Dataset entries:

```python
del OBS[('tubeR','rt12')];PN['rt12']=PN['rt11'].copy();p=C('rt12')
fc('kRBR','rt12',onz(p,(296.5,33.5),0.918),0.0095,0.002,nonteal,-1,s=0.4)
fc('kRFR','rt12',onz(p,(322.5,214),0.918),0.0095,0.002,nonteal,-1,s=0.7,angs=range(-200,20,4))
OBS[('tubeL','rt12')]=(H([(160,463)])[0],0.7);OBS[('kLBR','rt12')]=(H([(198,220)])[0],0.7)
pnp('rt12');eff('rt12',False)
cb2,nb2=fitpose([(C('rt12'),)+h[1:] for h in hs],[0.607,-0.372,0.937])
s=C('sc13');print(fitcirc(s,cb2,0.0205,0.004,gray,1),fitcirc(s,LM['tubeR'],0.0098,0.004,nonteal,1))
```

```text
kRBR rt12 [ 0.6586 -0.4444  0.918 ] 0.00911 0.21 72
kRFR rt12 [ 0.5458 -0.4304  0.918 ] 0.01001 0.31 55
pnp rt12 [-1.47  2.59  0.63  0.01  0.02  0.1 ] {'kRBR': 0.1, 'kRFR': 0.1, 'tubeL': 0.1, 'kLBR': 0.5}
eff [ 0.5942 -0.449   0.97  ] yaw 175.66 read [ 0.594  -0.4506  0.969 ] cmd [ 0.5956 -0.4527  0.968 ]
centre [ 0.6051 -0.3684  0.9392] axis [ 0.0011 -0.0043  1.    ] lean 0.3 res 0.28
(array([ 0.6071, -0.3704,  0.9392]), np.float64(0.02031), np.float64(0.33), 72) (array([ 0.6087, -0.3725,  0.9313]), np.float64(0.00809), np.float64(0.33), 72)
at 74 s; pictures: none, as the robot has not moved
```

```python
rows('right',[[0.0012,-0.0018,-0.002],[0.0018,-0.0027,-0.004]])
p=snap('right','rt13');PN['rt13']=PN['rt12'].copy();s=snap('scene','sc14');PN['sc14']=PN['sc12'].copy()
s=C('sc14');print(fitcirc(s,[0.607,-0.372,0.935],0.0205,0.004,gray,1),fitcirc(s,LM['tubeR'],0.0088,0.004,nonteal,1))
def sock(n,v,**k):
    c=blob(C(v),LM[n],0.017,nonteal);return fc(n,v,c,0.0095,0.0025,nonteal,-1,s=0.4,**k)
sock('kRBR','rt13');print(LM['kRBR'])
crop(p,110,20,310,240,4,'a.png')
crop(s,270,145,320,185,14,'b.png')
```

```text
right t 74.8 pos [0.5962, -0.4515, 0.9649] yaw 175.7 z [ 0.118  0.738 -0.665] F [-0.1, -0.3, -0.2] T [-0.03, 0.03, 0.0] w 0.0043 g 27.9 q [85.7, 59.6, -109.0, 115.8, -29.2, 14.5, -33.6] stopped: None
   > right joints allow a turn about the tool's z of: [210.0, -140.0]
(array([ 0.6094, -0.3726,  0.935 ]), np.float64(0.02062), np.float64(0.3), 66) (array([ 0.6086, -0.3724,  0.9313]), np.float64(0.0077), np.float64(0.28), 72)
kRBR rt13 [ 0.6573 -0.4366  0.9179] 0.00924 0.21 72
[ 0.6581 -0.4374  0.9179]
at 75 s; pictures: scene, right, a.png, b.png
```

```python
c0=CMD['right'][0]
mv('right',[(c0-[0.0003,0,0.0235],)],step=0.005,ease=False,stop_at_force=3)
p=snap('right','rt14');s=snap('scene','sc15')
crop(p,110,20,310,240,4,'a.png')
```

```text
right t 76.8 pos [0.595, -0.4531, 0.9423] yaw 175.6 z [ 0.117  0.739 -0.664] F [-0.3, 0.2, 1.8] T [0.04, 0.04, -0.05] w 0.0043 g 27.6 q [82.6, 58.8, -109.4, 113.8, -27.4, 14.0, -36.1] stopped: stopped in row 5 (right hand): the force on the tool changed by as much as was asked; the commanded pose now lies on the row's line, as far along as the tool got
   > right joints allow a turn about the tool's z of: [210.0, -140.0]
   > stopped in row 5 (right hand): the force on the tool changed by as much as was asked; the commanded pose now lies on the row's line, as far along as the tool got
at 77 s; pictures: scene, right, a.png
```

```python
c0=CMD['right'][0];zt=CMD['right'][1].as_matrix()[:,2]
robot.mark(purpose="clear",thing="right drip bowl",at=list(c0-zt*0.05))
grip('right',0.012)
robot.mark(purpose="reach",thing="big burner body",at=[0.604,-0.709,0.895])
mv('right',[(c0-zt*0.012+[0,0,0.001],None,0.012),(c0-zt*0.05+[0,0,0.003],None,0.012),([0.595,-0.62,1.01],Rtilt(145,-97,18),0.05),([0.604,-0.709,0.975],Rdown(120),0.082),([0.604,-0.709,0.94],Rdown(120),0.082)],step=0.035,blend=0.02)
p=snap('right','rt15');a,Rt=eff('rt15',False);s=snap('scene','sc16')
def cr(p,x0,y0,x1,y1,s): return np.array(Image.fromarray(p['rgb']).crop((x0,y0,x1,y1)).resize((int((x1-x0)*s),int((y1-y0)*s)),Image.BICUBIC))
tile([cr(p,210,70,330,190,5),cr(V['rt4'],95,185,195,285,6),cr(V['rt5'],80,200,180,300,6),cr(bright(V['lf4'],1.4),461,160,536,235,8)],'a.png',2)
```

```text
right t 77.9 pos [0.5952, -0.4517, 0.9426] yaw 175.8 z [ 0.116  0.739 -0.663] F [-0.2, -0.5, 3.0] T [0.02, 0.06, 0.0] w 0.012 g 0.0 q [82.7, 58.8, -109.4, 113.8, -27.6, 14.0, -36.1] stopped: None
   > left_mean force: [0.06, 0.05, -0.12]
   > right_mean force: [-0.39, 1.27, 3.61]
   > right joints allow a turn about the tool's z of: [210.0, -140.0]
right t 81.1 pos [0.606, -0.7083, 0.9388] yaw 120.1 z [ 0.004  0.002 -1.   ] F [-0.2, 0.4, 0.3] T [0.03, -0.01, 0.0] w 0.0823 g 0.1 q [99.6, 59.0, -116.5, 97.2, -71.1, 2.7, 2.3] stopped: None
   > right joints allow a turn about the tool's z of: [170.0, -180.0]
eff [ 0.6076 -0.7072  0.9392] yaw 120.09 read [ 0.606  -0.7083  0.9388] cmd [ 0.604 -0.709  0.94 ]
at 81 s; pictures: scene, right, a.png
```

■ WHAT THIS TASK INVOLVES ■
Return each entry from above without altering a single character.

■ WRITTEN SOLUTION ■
```python
del OBS[('tubeR','rt12')];PN['rt12']=PN['rt11'].copy();p=C('rt12')
fc('kRBR','rt12',onz(p,(296.5,33.5),0.918),0.0095,0.002,nonteal,-1,s=0.4)
fc('kRFR','rt12',onz(p,(322.5,214),0.918),0.0095,0.002,nonteal,-1,s=0.7,angs=range(-200,20,4))
OBS[('tubeL','rt12')]=(H([(160,463)])[0],0.7);OBS[('kLBR','rt12')]=(H([(198,220)])[0],0.7)
pnp('rt12');eff('rt12',False)
cb2,nb2=fitpose([(C('rt12'),)+h[1:] for h in hs],[0.607,-0.372,0.937])
s=C('sc13');print(fitcirc(s,cb2,0.0205,0.004,gray,1),fitcirc(s,LM['tubeR'],0.0098,0.004,nonteal,1))
```

```text
kRBR rt12 [ 0.6586 -0.4444  0.918 ] 0.00911 0.21 72
kRFR rt12 [ 0.5458 -0.4304  0.918 ] 0.01001 0.31 55
pnp rt12 [-1.47  2.59  0.63  0.01  0.02  0.1 ] {'kRBR': 0.1, 'kRFR': 0.1, 'tubeL': 0.1, 'kLBR': 0.5}
eff [ 0.5942 -0.449   0.97  ] yaw 175.66 read [ 0.594  -0.4506  0.969 ] cmd [ 0.5956 -0.4527  0.968 ]
centre [ 0.6051 -0.3684  0.9392] axis [ 0.0011 -0.0043  1.    ] lean 0.3 res 0.28
(array([ 0.6071, -0.3704,  0.9392]), np.float64(0.02031), np.float64(0.33), 72) (array([ 0.6087, -0.3725,  0.9313]), np.float64(0.00809), np.float64(0.33), 72)
at 74 s; pictures: none, as the robot has not moved
```

```python
rows('right',[[0.0012,-0.0018,-0.002],[0.0018,-0.0027,-0.004]])
p=snap('right','rt13');PN['rt13']=PN['rt12'].copy();s=snap('scene','sc14');PN['sc14']=PN['sc12'].copy()
s=C('sc14');print(fitcirc(s,[0.607,-0.372,0.935],0.0205,0.004,gray,1),fitcirc(s,LM['tubeR'],0.0088,0.004,nonteal,1))
def sock(n,v,**k):
    c=blob(C(v),LM[n],0.017,nonteal);return fc(n,v,c,0.0095,0.0025,nonteal,-1,s=0.4,**k)
sock('kRBR','rt13');print(LM['kRBR'])
crop(p,110,20,310,240,4,'a.png')
crop(s,270,145,320,185,14,'b.png')
```

```text
right t 74.8 pos [0.5962, -0.4515, 0.9649] yaw 175.7 z [ 0.118  0.738 -0.665] F [-0.1, -0.3, -0.2] T [-0.03, 0.03, 0.0] w 0.0043 g 27.9 q [85.7, 59.6, -109.0, 115.8, -29.2, 14.5, -33.6] stopped: None
   > right joints allow a turn about the tool's z of: [210.0, -140.0]
(array([ 0.6094, -0.3726,  0.935 ]), np.float64(0.02062), np.float64(0.3), 66) (array([ 0.6086, -0.3724,  0.9313]), np.float64(0.0077), np.float64(0.28), 72)
kRBR rt13 [ 0.6573 -0.4366  0.9179] 0.00924 0.21 72
[ 0.6581 -0.4374  0.9179]
at 75 s; pictures: scene, right, a.png, b.png
```

```python
c0=CMD['right'][0]
mv('right',[(c0-[0.0003,0,0.0235],)],step=0.005,ease=False,stop_at_force=3)
p=snap('right','rt14');s=snap('scene','sc15')
crop(p,110,20,310,240,4,'a.png')
```

```text
right t 76.8 pos [0.595, -0.4531, 0.9423] yaw 175.6 z [ 0.117  0.739 -0.664] F [-0.3, 0.2, 1.8] T [0.04, 0.04, -0.05] w 0.0043 g 27.6 q [82.6, 58.8, -109.4, 113.8, -27.4, 14.0, -36.1] stopped: stopped in row 5 (right hand): the force on the tool changed by as much as was asked; the commanded pose now lies on the row's line, as far along as the tool got
   > right joints allow a turn about the tool's z of: [210.0, -140.0]
   > stopped in row 5 (right hand): the force on the tool changed by as much as was asked; the commanded pose now lies on the row's line, as far along as the tool got
at 77 s; pictures: scene, right, a.png
```

```python
c0=CMD['right'][0];zt=CMD['right'][1].as_matrix()[:,2]
robot.mark(purpose="clear",thing="right drip bowl",at=list(c0-zt*0.05))
grip('right',0.012)
robot.mark(purpose="reach",thing="big burner body",at=[0.604,-0.709,0.895])
mv('right',[(c0-zt*0.012+[0,0,0.001],None,0.012),(c0-zt*0.05+[0,0,0.003],None,0.012),([0.595,-0.62,1.01],Rtilt(145,-97,18),0.05),([0.604,-0.709,0.975],Rdown(120),0.082),([0.604,-0.709,0.94],Rdown(120),0.082)],step=0.035,blend=0.02)
p=snap('right','rt15');a,Rt=eff('rt15',False);s=snap('scene','sc16')
def cr(p,x0,y0,x1,y1,s): return np.array(Image.fromarray(p['rgb']).crop((x0,y0,x1,y1)).resize((int((x1-x0)*s),int((y1-y0)*s)),Image.BICUBIC))
tile([cr(p,210,70,330,190,5),cr(V['rt4'],95,185,195,285,6),cr(V['rt5'],80,200,180,300,6),cr(bright(V['lf4'],1.4),461,160,536,235,8)],'a.png',2)
```

```text
right t 77.9 pos [0.5952, -0.4517, 0.9426] yaw 175.8 z [ 0.116  0.739 -0.663] F [-0.2, -0.5, 3.0] T [0.02, 0.06, 0.0] w 0.012 g 0.0 q [82.7, 58.8, -109.4, 113.8, -27.6, 14.0, -36.1] stopped: None
   > left_mean force: [0.06, 0.05, -0.12]
   > right_mean force: [-0.39, 1.27, 3.61]
   > right joints allow a turn about the tool's z of: [210.0, -140.0]
right t 81.1 pos [0.606, -0.7083, 0.9388] yaw 120.1 z [ 0.004  0.002 -1.   ] F [-0.2, 0.4, 0.3] T [0.03, -0.01, 0.0] w 0.0823 g 0.1 q [99.6, 59.0, -116.5, 97.2, -71.1, 2.7, 2.3] stopped: None
   > right joints allow a turn about the tool's z of: [170.0, -180.0]
eff [ 0.6076 -0.7072  0.9392] yaw 120.09 read [ 0.606  -0.7083  0.9388] cmd [ 0.604 -0.709  0.94 ]
at 81 s; pictures: scene, right, a.png
```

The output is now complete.